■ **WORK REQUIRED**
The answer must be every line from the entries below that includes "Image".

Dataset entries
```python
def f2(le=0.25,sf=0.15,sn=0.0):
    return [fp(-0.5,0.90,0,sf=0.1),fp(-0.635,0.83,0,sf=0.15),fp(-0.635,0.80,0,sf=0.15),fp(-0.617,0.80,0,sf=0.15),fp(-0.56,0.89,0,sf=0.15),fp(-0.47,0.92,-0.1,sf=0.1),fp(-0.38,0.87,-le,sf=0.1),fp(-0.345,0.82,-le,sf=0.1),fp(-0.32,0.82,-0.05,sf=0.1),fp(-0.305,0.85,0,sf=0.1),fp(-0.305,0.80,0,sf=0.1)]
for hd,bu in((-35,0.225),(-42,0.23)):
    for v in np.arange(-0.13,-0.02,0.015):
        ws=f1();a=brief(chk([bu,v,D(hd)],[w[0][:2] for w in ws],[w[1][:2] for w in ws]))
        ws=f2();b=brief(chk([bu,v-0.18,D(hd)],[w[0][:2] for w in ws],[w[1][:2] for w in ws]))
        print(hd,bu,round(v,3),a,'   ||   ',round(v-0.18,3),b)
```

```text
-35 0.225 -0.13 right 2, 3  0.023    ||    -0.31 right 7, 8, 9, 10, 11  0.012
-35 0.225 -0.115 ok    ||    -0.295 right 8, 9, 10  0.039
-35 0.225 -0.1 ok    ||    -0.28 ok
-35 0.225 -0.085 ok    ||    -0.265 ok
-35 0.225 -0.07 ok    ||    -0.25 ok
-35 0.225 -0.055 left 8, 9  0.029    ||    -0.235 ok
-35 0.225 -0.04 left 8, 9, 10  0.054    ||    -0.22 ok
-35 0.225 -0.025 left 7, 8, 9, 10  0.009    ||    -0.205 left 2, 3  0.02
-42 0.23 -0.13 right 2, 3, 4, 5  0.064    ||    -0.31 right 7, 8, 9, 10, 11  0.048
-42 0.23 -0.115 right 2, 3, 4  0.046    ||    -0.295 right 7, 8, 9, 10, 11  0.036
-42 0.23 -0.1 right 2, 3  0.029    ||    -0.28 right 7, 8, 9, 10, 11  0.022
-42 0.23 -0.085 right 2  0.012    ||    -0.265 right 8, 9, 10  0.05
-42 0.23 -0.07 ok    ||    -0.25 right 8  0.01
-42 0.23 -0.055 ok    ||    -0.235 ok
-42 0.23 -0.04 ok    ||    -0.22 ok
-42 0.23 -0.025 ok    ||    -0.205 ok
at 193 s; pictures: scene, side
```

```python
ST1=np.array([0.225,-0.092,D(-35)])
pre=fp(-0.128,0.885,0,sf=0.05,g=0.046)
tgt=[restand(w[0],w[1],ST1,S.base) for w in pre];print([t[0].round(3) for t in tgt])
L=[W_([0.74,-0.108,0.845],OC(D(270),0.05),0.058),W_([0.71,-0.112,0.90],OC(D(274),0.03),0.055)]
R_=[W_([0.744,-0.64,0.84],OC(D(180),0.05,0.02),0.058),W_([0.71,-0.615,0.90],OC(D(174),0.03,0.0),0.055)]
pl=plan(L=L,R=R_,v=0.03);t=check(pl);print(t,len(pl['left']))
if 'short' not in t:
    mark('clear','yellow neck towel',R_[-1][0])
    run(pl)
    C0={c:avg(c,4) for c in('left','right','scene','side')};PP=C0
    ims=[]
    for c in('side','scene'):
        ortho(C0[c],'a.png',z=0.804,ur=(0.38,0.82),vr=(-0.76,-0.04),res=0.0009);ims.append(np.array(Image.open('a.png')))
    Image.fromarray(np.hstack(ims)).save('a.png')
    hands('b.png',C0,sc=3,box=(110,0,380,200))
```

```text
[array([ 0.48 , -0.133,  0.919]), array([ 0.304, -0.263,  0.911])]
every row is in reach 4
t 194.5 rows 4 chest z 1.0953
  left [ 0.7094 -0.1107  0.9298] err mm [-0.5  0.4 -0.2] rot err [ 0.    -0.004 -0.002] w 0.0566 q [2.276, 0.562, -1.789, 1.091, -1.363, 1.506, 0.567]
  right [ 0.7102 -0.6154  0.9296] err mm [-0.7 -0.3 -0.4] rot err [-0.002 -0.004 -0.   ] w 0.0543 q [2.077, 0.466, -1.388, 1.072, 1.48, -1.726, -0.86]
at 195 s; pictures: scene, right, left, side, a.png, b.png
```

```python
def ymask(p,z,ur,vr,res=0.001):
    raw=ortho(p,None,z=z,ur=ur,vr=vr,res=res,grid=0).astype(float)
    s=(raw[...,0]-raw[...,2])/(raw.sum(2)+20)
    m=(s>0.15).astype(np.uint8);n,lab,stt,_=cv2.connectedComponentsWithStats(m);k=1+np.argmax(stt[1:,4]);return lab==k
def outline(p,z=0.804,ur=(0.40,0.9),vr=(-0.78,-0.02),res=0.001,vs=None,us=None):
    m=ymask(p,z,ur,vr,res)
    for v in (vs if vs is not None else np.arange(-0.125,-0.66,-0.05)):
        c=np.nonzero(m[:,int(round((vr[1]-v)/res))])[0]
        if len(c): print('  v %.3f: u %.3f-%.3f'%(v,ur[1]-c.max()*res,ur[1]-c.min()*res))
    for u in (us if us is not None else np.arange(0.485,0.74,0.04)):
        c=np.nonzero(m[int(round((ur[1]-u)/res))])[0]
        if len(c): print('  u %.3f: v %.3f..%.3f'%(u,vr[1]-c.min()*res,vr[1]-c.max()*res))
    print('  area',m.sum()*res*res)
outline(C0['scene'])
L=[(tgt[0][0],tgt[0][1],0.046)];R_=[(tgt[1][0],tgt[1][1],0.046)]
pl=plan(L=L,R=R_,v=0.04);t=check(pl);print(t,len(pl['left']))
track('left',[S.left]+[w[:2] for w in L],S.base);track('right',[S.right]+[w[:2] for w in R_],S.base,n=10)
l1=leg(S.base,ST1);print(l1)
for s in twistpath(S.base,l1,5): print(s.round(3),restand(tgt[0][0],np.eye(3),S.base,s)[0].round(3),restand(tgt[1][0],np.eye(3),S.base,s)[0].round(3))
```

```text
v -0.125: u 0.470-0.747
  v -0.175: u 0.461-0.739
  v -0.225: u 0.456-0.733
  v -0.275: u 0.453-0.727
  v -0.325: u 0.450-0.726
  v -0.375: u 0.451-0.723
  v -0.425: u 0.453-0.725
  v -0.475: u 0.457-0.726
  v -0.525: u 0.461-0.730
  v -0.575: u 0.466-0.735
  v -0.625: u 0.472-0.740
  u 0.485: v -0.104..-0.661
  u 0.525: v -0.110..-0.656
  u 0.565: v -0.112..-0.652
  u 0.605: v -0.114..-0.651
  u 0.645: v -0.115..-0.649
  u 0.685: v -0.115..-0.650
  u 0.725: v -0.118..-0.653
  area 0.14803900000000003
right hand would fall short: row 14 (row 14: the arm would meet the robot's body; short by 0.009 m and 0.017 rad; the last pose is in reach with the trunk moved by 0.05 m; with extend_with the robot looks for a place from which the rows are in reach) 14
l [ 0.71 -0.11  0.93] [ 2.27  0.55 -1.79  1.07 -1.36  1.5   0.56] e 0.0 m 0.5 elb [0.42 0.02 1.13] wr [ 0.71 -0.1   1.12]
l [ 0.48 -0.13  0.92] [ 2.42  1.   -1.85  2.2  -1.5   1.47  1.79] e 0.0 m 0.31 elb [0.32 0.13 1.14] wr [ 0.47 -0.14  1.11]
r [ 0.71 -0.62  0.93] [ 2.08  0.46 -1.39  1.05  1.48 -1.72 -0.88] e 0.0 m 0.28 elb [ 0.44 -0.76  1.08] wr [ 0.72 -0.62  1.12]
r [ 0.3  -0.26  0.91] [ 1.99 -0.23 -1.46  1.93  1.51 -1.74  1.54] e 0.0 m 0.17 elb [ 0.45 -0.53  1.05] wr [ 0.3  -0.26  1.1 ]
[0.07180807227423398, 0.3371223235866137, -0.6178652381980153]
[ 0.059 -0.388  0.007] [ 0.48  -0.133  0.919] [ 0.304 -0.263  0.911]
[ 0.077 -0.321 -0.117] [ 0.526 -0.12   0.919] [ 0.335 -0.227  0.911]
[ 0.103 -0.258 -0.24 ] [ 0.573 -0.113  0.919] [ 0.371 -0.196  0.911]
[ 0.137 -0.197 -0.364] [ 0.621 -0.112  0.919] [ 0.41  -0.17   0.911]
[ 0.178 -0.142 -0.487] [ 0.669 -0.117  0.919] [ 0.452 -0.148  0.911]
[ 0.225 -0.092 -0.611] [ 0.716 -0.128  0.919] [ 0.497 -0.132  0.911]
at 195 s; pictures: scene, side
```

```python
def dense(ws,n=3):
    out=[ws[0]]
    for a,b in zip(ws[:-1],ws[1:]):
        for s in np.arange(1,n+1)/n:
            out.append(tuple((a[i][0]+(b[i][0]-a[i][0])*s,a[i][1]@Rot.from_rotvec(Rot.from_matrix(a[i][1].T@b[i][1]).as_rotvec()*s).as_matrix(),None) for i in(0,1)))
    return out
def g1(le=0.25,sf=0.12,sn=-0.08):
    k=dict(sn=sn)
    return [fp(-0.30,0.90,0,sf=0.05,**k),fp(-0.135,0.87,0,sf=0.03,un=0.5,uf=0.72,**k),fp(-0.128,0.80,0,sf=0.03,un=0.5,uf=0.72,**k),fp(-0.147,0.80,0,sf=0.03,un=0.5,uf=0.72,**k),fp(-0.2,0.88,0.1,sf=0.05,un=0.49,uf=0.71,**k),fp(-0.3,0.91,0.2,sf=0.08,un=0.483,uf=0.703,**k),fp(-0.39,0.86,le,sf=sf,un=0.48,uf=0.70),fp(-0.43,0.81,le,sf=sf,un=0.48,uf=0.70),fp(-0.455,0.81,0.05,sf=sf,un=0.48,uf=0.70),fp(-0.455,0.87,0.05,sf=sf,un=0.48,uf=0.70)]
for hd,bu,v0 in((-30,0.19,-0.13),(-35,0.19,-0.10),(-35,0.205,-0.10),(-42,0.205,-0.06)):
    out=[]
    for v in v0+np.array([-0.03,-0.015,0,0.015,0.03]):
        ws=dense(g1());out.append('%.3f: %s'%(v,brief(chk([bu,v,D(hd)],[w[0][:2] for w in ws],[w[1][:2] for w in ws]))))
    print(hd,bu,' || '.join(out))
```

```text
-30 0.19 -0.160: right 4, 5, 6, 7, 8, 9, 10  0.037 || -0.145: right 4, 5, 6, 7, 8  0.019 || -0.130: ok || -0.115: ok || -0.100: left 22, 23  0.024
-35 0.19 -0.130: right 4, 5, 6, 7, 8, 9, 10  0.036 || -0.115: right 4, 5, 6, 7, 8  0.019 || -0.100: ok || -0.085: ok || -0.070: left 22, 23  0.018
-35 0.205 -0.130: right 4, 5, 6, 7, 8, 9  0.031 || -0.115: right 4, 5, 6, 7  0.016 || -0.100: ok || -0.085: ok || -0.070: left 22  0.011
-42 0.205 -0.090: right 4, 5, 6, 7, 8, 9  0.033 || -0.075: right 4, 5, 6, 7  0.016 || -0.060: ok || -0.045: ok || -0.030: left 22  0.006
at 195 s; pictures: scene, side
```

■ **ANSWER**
        ortho(C0[c],'a.png',z=0.804,ur=(0.38,0.82),vr=(-0.76,-0.04),res=0.0009);ims.append(np.array(Image.open('a.png')))
    Image.fromarray(np.hstack(ims)).save('a.png')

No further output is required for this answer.